Em 2004, participei da formulação e do acompanhamento de um curso
de atualização de professores promovido pela Secretaria de Educação do
Estado do Rio de Janeiro, por meio da Fundação Darcy Ribeiro
(FUNDAR). A Fundação foi responsável pelo planejamento do curso,
pela preparação do material didático e por selecionar e preparar os
dinamizadores e o apoio on-line. O curso, que se destinava a professores
da rede pública de Ensino Fundamental e de Ensino Médio, tinha como
exigência a produção escrita de memorial como trabalho de conclusão.
Desenvolvido em 29 municípios do estado do Rio de Janeiro, o curso
agrupou 68 turmas, envolvendo 1403 professores, durante oito encontros
mensais. Os certificados foram conferidos aos 1293 profissionais que
produziram seus memoriais. O contato com essa produção escrita, que
relaciona o exercício do magistério atual à memória de formação dessas
professoras, reacendeu antiga curiosidade de investigar a relação entre
representação social e memória.
As representações sociais são construídas ao longo do tempo.

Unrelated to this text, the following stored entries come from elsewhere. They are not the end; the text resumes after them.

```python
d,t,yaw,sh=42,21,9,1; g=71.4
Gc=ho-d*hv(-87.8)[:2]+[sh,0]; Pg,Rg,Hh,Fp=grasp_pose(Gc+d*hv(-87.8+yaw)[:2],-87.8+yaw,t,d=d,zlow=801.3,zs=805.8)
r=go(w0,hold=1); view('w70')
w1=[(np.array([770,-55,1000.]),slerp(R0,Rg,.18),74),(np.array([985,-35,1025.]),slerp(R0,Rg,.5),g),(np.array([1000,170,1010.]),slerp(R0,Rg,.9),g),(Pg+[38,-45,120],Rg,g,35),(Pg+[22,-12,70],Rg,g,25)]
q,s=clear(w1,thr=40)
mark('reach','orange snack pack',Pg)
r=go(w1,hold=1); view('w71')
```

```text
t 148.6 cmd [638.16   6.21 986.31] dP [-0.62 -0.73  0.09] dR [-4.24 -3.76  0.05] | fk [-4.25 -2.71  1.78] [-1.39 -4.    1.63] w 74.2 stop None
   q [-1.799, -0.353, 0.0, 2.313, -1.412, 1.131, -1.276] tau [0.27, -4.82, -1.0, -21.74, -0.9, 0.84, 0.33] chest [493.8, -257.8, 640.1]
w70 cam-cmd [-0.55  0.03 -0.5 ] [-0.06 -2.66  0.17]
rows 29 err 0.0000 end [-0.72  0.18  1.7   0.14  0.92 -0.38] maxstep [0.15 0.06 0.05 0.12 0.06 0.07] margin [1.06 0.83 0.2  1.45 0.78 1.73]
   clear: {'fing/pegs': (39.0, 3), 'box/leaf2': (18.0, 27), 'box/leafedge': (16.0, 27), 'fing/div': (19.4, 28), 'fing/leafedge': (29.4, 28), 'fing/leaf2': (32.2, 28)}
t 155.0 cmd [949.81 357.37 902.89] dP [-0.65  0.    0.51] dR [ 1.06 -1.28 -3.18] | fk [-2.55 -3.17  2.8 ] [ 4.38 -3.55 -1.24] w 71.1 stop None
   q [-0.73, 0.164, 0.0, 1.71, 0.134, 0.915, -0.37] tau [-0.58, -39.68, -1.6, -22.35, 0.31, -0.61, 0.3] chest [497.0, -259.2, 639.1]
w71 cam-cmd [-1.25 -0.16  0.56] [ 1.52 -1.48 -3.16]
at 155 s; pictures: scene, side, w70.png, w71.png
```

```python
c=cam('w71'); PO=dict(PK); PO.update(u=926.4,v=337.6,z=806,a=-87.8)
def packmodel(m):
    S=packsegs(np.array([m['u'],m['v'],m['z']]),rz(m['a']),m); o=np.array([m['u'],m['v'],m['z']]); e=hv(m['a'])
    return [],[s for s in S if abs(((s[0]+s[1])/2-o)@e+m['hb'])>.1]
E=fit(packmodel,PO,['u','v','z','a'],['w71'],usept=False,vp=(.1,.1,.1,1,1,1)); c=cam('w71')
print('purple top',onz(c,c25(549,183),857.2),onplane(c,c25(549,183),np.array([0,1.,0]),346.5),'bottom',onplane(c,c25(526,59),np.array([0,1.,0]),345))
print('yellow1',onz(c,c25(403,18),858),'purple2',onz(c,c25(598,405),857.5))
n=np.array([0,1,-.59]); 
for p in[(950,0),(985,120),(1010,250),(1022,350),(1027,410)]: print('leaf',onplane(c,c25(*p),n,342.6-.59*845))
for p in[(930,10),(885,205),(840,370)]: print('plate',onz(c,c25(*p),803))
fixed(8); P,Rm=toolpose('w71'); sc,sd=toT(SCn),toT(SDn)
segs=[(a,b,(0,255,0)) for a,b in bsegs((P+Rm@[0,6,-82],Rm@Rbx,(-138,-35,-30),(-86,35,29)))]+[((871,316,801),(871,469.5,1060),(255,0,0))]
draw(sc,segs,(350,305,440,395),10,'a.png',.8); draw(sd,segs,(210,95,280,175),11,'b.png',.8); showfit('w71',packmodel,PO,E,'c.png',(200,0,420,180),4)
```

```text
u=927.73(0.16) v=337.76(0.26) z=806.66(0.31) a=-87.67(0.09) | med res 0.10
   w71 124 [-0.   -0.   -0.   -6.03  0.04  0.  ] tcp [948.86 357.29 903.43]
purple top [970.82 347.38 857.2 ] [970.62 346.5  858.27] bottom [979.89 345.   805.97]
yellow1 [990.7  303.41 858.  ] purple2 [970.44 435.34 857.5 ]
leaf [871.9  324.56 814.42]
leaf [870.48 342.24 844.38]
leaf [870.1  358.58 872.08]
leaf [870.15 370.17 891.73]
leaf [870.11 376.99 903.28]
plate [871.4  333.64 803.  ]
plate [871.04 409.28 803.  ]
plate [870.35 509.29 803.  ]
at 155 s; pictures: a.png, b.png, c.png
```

Elas são alimentadas em várias circunstâncias, simbólicas ou não, e
circulam na sociedade, entre as pessoas em geral e nas escolas, no interior
do agrupamento social que exerce o magistério. O fato de o magistério ser
uma profissão predominantemente feminina, particularmente no Ensino
Fundamental, imprime marcas que vêm se modificando ao longo do
tempo. O estudo da memória, por meio de histórias de vida, pode contribuir para elucidar a construção de representações sociais no passado.
Há autores, como Roussiau; Bonardi (2002), Sá (2005), Jedlowski (2005) e
Valencia (2005), empenhados na discussão teórica sobre memória social e
representação social. Este trabalho aproveitou a oportunidade de explorar
o acervo empírico produzido neste curso para colaborar com o desvelamento das relações entre representação social e memória social.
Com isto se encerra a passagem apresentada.